Und während Japan derweil weiter im geldpolitischen Delirium steckt, liegt auf der anderen Seite des japanischen Meeres schon ein bisschen der Geruch des geldpolitischen Kontrollverlustes in der Luft. Die chinesische Notenbank kündigte Maßnahmen an, um den geldpolitischen Transmissionsmechanismus vor allem durch die Ausgabe ewiger Anleihen durch lokale Banken zu intensivieren. Primärbanken können diese Anleihen als Pfand für Repogeschäfte nutzen. Gleichzeitig sollen Versicherungen leichter in diese Anleihen investieren können.
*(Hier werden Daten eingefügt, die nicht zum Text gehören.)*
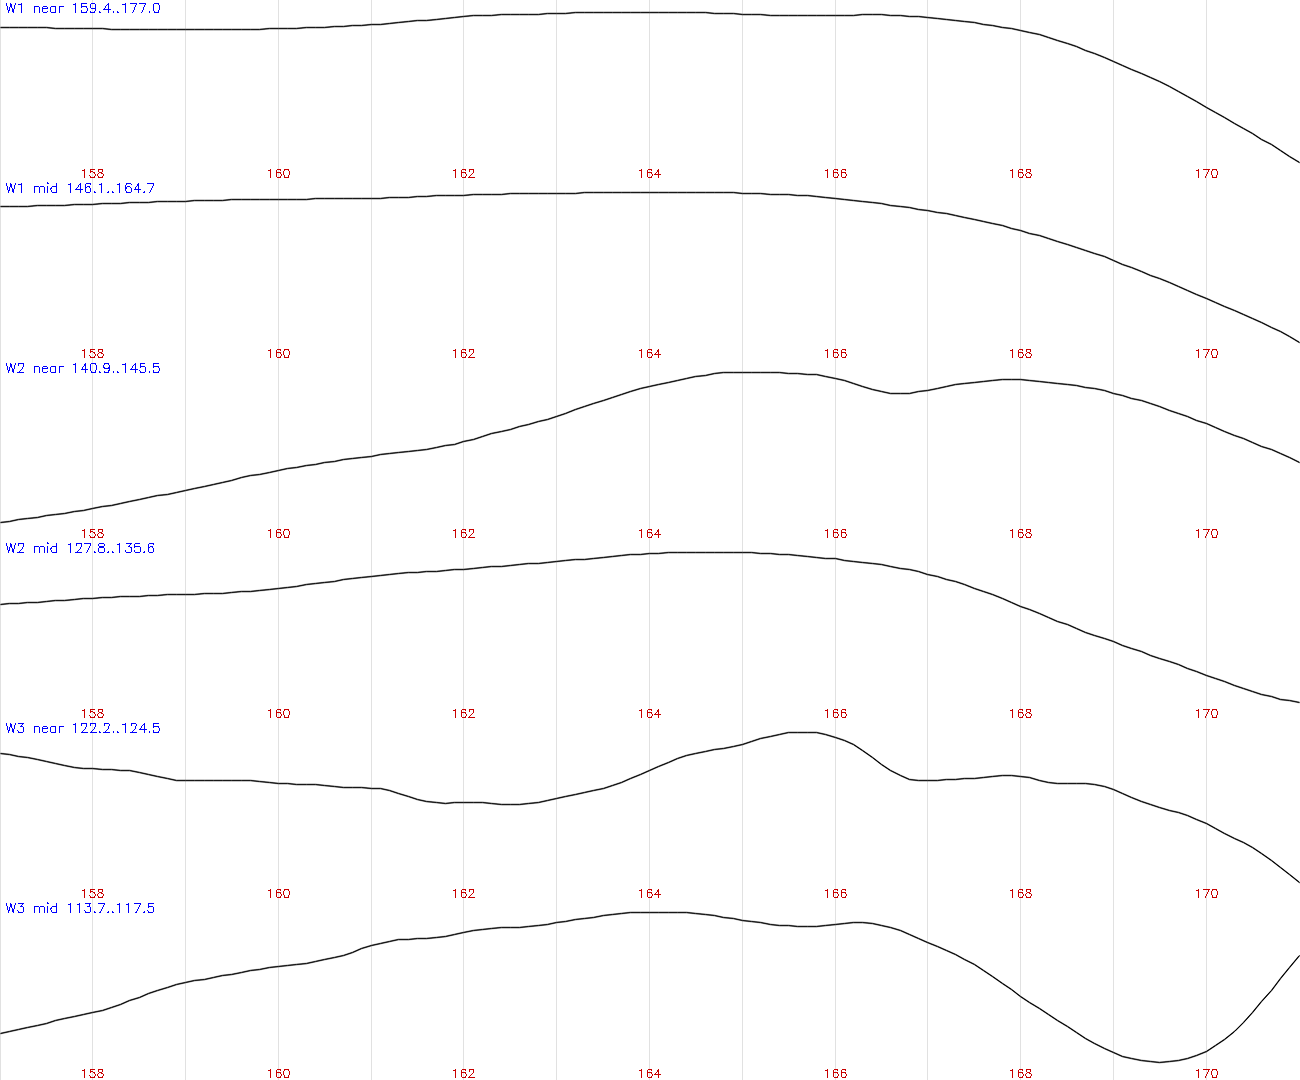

Insgesamt könnte es zu einem Risikotransfer auf die chinesische Notenbank als Backstop und damit sowohl zu einer deutlichen Erhöhung der Marktliquidität für diese ,,perpetual bonds‘‘ als auch zu einer Ausweitung des Kreditangebots kommen. Wie nachhaltig diese Liquiditätsspritze ist, und welche Nebenwirkungen dieser Risikotransfer für die Investmentqualität des finanzierten Wachstums und die Bilanzqualität der Banken haben wird, bleibt abzuwarten.

 

Fazit: Für die Richtung der Liquiditätsflüsse von institutionellen Anlegern ist neben der Zinsdifferenz auch deren Vertrauen in die Notenbank von Bedeutung. Die Anzeichen einer aufziehenden Rezession zu ignorieren lässt diese nicht verschwinden. Die Notenbanken haben ihren großen Anteil an der globalen Kreditsättigung und durch die Zinssenkungen und umfangreiche Bonitätsleihe dem Wachstum eine unverhoffte Ehrenrunde verschafft. Da aber Kredite durch noch mehr Kredite vor allem bei struktureller Wachstumsschwäche mit geringerer Wahrscheinlichkeit getilgt werden, dürften die Markteingriffe der Notenbanken nicht nur irgendwann zu einem peitschenartigen Zinseffekt führen, sondern dann auch deren Eigenkapital pulverisieren. Die Absicht, die natürlichen Folgen des Wachstumszyklus zu unterdrücken führt nur zur Erhöhung der Schlussrechnung. Vertrauen geht anders!